Takim wyjątkowym elementem akurat naszego, poznańskiego Ognika jest kuchnia, w której możemy „zrobić pożar”, wypełnić pomieszczenie dymem teatralnym i zrobić taką prawdziwą ewakuację.
Symulacja jest częścią zajęć. W czasie pobytu w jednostce najmłodsi mogą m.in. dowiedzieć się, jak wygląda praca strażaka i poznać zasady bezpiecznego obchodzenia się z ogniem. Podczas zajęć wykorzystywane są pomoce dydaktyczne. Dużym zainteresowaniem wśród dzieci cieszy się „domek zagrożeń”.
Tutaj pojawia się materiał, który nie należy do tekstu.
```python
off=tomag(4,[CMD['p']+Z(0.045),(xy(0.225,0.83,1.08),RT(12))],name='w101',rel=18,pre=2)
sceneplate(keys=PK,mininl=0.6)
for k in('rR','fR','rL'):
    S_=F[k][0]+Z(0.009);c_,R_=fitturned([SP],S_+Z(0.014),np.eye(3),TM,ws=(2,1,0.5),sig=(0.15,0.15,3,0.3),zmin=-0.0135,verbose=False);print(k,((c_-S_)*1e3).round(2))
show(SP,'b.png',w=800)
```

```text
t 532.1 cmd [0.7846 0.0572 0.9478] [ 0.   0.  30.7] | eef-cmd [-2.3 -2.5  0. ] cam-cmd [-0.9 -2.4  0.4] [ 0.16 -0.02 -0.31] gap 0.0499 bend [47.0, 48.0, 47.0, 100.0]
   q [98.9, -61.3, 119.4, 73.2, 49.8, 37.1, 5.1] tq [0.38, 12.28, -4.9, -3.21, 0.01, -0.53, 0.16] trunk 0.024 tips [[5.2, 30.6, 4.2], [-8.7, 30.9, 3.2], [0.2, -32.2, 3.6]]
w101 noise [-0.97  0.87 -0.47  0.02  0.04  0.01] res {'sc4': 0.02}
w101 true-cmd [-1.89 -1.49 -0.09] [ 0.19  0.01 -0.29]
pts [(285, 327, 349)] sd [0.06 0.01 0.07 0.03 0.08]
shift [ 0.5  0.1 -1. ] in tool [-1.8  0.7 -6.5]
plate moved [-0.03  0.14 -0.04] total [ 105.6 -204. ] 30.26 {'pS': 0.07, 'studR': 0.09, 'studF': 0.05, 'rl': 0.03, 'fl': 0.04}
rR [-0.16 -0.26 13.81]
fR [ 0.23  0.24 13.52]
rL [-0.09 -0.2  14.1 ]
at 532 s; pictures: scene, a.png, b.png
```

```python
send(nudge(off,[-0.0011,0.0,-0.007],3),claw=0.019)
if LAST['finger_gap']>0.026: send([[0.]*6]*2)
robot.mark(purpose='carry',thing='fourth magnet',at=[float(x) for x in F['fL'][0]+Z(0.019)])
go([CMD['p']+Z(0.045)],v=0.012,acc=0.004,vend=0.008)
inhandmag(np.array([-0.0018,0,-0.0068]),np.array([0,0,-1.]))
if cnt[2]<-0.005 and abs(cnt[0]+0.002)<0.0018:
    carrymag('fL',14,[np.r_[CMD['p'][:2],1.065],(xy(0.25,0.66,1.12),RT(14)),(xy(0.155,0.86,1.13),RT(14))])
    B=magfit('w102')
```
Posiadamy taki domek interaktywny, w którym są różne takie sytuacje dnia codziennego. Domek jest wykonany przez Politechnikę Poznańską i wyposażony w całą masę kamer, różnych dźwięków, zadymiarkę. To wszystko, co się dzieje w danym pomieszczeniu, dzieci mogą oglądać na ekranie telewizora.
- dodaje Wojcieszak.
Uczestnicy zajęć, w mikro skali, mogą obserwować skutki nieprzestrzegania zasad bezpieczeństwa w różnych pomieszczeniach. Nieco starsi mają możliwość doświadczenia części z prezentowanych scenek rodzajowych na własnej skórze. Wystarczy, że przejdą do sąsiedniego pokoju i odwiedzą ICEEP.
Ten skrót oznacza Interaktywne Centrum Edukacji Ekologicznej i Przeciwpożarowej. Jest to pokój zagadek, bardzo bezpieczny, w którym starsze dzieci w określonym czasie muszą rozwiązać w siedmiu pokojach różne sytuacje.
- tłumaczy.
Każda zagadka dotyczy innych kwestii bezpieczeństwa – od pierwszej pomocy przedmedycznej, aż do postępowania z płonącym tłuszczem. „Strażacki escape room” to nie tylko innowacyjna forma edukacji przeciwpożarowej, ale także - co podkreślaja strażacy - test umiejętności radzenia sobie ze stresem i presją czasu.
Z oferty edukacyjnej Komendy Miejskiej skorzystać może każdy.